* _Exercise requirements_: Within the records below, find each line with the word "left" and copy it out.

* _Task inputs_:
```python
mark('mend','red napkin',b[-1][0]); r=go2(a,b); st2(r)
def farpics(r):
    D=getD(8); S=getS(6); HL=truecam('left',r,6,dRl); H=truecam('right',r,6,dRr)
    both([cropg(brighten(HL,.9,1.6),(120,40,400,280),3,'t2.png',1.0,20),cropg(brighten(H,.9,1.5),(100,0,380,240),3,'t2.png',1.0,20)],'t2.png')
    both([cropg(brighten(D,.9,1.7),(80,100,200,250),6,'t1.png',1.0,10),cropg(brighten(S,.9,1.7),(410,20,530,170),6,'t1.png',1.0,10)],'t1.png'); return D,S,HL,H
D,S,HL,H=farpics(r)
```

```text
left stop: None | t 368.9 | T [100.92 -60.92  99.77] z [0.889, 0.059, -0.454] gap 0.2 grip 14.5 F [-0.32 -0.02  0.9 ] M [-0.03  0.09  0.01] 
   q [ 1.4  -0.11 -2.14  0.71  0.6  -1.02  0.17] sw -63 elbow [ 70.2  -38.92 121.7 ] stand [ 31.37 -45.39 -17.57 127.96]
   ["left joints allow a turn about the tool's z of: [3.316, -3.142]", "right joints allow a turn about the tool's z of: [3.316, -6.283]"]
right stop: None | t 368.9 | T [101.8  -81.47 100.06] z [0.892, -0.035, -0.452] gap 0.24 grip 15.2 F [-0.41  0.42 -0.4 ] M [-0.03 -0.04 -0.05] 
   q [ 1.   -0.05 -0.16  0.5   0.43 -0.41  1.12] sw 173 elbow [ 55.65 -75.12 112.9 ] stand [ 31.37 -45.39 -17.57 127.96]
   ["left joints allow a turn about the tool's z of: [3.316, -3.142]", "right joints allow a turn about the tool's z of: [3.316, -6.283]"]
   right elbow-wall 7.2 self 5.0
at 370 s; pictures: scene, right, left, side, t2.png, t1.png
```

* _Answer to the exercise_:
    D=getD(8); S=getS(6); HL=truecam('left',r,6,dRl); H=truecam('right',r,6,dRr)
left stop: None | t 368.9 | T [100.92 -60.92  99.77] z [0.889, 0.059, -0.454] gap 0.2 grip 14.5 F [-0.32 -0.02  0.9 ] M [-0.03  0.09  0.01] 
   ["left joints allow a turn about the tool's z of: [3.316, -3.142]", "right joints allow a turn about the tool's z of: [3.316, -6.283]"]
   ["left joints allow a turn about the tool's z of: [3.316, -3.142]", "right joints allow a turn about the tool's z of: [3.316, -6.283]"]
at 370 s; pictures: scene, right, left, side, t2.png, t1.png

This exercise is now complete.